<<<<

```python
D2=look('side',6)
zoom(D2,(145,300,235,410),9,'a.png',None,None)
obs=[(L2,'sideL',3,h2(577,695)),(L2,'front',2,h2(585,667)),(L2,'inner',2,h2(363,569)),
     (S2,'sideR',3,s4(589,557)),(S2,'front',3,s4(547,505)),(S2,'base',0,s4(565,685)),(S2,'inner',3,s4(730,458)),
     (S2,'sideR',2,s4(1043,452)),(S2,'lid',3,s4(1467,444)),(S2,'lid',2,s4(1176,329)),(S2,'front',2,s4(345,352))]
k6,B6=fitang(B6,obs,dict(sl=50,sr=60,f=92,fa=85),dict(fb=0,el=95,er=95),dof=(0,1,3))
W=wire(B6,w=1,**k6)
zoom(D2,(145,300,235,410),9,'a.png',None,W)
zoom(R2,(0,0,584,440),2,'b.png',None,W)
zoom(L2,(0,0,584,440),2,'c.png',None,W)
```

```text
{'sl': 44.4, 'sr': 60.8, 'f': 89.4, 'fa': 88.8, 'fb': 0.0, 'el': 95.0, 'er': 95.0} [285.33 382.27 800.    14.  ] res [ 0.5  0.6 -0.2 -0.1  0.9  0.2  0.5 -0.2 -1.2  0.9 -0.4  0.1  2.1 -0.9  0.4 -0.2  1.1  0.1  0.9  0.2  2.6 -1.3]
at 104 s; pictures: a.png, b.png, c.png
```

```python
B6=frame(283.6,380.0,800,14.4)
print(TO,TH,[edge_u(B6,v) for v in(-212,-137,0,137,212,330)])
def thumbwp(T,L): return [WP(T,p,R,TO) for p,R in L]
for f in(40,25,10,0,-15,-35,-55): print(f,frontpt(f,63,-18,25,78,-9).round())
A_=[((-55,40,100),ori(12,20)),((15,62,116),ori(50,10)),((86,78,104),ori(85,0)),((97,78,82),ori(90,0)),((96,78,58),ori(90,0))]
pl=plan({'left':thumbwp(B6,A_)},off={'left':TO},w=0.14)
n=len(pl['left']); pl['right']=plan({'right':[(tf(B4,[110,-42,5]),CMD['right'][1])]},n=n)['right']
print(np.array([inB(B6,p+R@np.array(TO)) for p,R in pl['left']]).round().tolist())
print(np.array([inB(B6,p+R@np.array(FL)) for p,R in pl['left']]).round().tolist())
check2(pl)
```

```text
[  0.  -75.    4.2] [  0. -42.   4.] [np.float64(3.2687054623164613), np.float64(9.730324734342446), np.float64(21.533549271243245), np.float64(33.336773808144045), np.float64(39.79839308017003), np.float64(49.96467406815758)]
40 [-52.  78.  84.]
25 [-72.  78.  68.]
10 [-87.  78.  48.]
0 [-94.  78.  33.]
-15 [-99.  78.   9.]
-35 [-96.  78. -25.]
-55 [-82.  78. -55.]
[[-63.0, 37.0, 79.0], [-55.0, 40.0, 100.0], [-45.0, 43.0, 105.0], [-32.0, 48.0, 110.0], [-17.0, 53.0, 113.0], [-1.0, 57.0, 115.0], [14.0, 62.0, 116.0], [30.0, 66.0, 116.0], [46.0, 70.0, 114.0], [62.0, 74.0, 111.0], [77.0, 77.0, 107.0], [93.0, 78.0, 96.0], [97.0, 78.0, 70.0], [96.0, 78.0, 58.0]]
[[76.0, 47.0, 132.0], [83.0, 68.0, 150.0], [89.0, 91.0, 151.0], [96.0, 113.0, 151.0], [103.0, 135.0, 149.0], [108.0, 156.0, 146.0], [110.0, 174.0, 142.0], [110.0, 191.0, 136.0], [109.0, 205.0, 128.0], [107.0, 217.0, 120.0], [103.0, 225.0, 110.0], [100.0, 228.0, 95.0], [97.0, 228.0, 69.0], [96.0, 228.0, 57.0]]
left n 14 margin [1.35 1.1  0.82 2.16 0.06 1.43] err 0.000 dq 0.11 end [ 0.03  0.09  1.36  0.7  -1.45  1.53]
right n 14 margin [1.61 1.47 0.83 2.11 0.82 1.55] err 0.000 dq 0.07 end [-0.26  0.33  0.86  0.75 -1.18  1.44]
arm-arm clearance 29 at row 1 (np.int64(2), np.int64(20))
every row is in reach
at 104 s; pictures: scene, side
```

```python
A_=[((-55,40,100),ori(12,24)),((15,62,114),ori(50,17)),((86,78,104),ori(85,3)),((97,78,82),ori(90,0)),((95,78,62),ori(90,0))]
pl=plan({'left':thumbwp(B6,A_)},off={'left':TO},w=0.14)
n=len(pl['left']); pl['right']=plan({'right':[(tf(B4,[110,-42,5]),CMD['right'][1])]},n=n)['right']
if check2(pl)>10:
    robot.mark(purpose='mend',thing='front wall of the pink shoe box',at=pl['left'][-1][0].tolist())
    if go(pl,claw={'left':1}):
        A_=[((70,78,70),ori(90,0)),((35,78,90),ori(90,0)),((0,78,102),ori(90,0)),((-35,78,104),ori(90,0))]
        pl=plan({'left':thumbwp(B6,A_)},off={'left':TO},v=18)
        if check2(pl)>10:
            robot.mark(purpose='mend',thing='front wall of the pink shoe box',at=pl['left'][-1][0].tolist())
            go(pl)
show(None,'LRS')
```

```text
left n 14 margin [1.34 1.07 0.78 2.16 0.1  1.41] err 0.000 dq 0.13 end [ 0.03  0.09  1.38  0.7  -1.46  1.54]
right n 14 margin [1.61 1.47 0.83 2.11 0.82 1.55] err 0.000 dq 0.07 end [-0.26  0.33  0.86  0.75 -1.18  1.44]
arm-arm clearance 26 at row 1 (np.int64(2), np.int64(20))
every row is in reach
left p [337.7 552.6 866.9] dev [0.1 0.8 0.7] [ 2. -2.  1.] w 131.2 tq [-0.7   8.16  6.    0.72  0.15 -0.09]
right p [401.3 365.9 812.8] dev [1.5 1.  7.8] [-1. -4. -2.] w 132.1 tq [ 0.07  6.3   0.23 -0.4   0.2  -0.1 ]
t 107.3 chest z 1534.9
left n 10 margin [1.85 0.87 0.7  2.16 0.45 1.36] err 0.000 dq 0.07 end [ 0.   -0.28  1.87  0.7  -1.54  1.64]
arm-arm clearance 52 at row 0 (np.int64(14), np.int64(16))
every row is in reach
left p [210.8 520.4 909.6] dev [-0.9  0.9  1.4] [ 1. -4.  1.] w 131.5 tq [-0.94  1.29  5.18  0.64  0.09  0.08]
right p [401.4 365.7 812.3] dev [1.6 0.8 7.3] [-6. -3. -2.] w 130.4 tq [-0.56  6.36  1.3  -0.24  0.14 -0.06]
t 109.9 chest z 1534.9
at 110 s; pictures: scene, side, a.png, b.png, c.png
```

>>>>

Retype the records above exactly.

```python
D2=look('side',6)
zoom(D2,(145,300,235,410),9,'a.png',None,None)
obs=[(L2,'sideL',3,h2(577,695)),(L2,'front',2,h2(585,667)),(L2,'inner',2,h2(363,569)),
     (S2,'sideR',3,s4(589,557)),(S2,'front',3,s4(547,505)),(S2,'base',0,s4(565,685)),(S2,'inner',3,s4(730,458)),
     (S2,'sideR',2,s4(1043,452)),(S2,'lid',3,s4(1467,444)),(S2,'lid',2,s4(1176,329)),(S2,'front',2,s4(345,352))]
k6,B6=fitang(B6,obs,dict(sl=50,sr=60,f=92,fa=85),dict(fb=0,el=95,er=95),dof=(0,1,3))
W=wire(B6,w=1,**k6)
zoom(D2,(145,300,235,410),9,'a.png',None,W)
zoom(R2,(0,0,584,440),2,'b.png',None,W)
zoom(L2,(0,0,584,440),2,'c.png',None,W)
```

```text
{'sl': 44.4, 'sr': 60.8, 'f': 89.4, 'fa': 88.8, 'fb': 0.0, 'el': 95.0, 'er': 95.0} [285.33 382.27 800.    14.  ] res [ 0.5  0.6 -0.2 -0.1  0.9  0.2  0.5 -0.2 -1.2  0.9 -0.4  0.1  2.1 -0.9  0.4 -0.2  1.1  0.1  0.9  0.2  2.6 -1.3]
at 104 s; pictures: a.png, b.png, c.png
```

```python
B6=frame(283.6,380.0,800,14.4)
print(TO,TH,[edge_u(B6,v) for v in(-212,-137,0,137,212,330)])
def thumbwp(T,L): return [WP(T,p,R,TO) for p,R in L]
for f in(40,25,10,0,-15,-35,-55): print(f,frontpt(f,63,-18,25,78,-9).round())
A_=[((-55,40,100),ori(12,20)),((15,62,116),ori(50,10)),((86,78,104),ori(85,0)),((97,78,82),ori(90,0)),((96,78,58),ori(90,0))]
pl=plan({'left':thumbwp(B6,A_)},off={'left':TO},w=0.14)
n=len(pl['left']); pl['right']=plan({'right':[(tf(B4,[110,-42,5]),CMD['right'][1])]},n=n)['right']
print(np.array([inB(B6,p+R@np.array(TO)) for p,R in pl['left']]).round().tolist())
print(np.array([inB(B6,p+R@np.array(FL)) for p,R in pl['left']]).round().tolist())
check2(pl)
```

```text
[  0.  -75.    4.2] [  0. -42.   4.] [np.float64(3.2687054623164613), np.float64(9.730324734342446), np.float64(21.533549271243245), np.float64(33.336773808144045), np.float64(39.79839308017003), np.float64(49.96467406815758)]
40 [-52.  78.  84.]
25 [-72.  78.  68.]
10 [-87.  78.  48.]
0 [-94.  78.  33.]
-15 [-99.  78.   9.]
-35 [-96.  78. -25.]
-55 [-82.  78. -55.]
[[-63.0, 37.0, 79.0], [-55.0, 40.0, 100.0], [-45.0, 43.0, 105.0], [-32.0, 48.0, 110.0], [-17.0, 53.0, 113.0], [-1.0, 57.0, 115.0], [14.0, 62.0, 116.0], [30.0, 66.0, 116.0], [46.0, 70.0, 114.0], [62.0, 74.0, 111.0], [77.0, 77.0, 107.0], [93.0, 78.0, 96.0], [97.0, 78.0, 70.0], [96.0, 78.0, 58.0]]
[[76.0, 47.0, 132.0], [83.0, 68.0, 150.0], [89.0, 91.0, 151.0], [96.0, 113.0, 151.0], [103.0, 135.0, 149.0], [108.0, 156.0, 146.0], [110.0, 174.0, 142.0], [110.0, 191.0, 136.0], [109.0, 205.0, 128.0], [107.0, 217.0, 120.0], [103.0, 225.0, 110.0], [100.0, 228.0, 95.0], [97.0, 228.0, 69.0], [96.0, 228.0, 57.0]]
left n 14 margin [1.35 1.1  0.82 2.16 0.06 1.43] err 0.000 dq 0.11 end [ 0.03  0.09  1.36  0.7  -1.45  1.53]
right n 14 margin [1.61 1.47 0.83 2.11 0.82 1.55] err 0.000 dq 0.07 end [-0.26  0.33  0.86  0.75 -1.18  1.44]
arm-arm clearance 29 at row 1 (np.int64(2), np.int64(20))
every row is in reach
at 104 s; pictures: scene, side
```

```python
A_=[((-55,40,100),ori(12,24)),((15,62,114),ori(50,17)),((86,78,104),ori(85,3)),((97,78,82),ori(90,0)),((95,78,62),ori(90,0))]
pl=plan({'left':thumbwp(B6,A_)},off={'left':TO},w=0.14)
n=len(pl['left']); pl['right']=plan({'right':[(tf(B4,[110,-42,5]),CMD['right'][1])]},n=n)['right']
if check2(pl)>10:
    robot.mark(purpose='mend',thing='front wall of the pink shoe box',at=pl['left'][-1][0].tolist())
    if go(pl,claw={'left':1}):
        A_=[((70,78,70),ori(90,0)),((35,78,90),ori(90,0)),((0,78,102),ori(90,0)),((-35,78,104),ori(90,0))]
        pl=plan({'left':thumbwp(B6,A_)},off={'left':TO},v=18)
        if check2(pl)>10:
            robot.mark(purpose='mend',thing='front wall of the pink shoe box',at=pl['left'][-1][0].tolist())
            go(pl)
show(None,'LRS')
```

```text
left n 14 margin [1.34 1.07 0.78 2.16 0.1  1.41] err 0.000 dq 0.13 end [ 0.03  0.09  1.38  0.7  -1.46  1.54]
right n 14 margin [1.61 1.47 0.83 2.11 0.82 1.55] err 0.000 dq 0.07 end [-0.26  0.33  0.86  0.75 -1.18  1.44]
arm-arm clearance 26 at row 1 (np.int64(2), np.int64(20))
every row is in reach
left p [337.7 552.6 866.9] dev [0.1 0.8 0.7] [ 2. -2.  1.] w 131.2 tq [-0.7   8.16  6.    0.72  0.15 -0.09]
right p [401.3 365.9 812.8] dev [1.5 1.  7.8] [-1. -4. -2.] w 132.1 tq [ 0.07  6.3   0.23 -0.4   0.2  -0.1 ]
t 107.3 chest z 1534.9
left n 10 margin [1.85 0.87 0.7  2.16 0.45 1.36] err 0.000 dq 0.07 end [ 0.   -0.28  1.87  0.7  -1.54  1.64]
arm-arm clearance 52 at row 0 (np.int64(14), np.int64(16))
every row is in reach
left p [210.8 520.4 909.6] dev [-0.9  0.9  1.4] [ 1. -4.  1.] w 131.5 tq [-0.94  1.29  5.18  0.64  0.09  0.08]
right p [401.4 365.7 812.3] dev [1.6 0.8 7.3] [-6. -3. -2.] w 130.4 tq [-0.56  6.36  1.3  -0.24  0.14 -0.06]
t 109.9 chest z 1534.9
at 110 s; pictures: scene, side, a.png, b.png, c.png
```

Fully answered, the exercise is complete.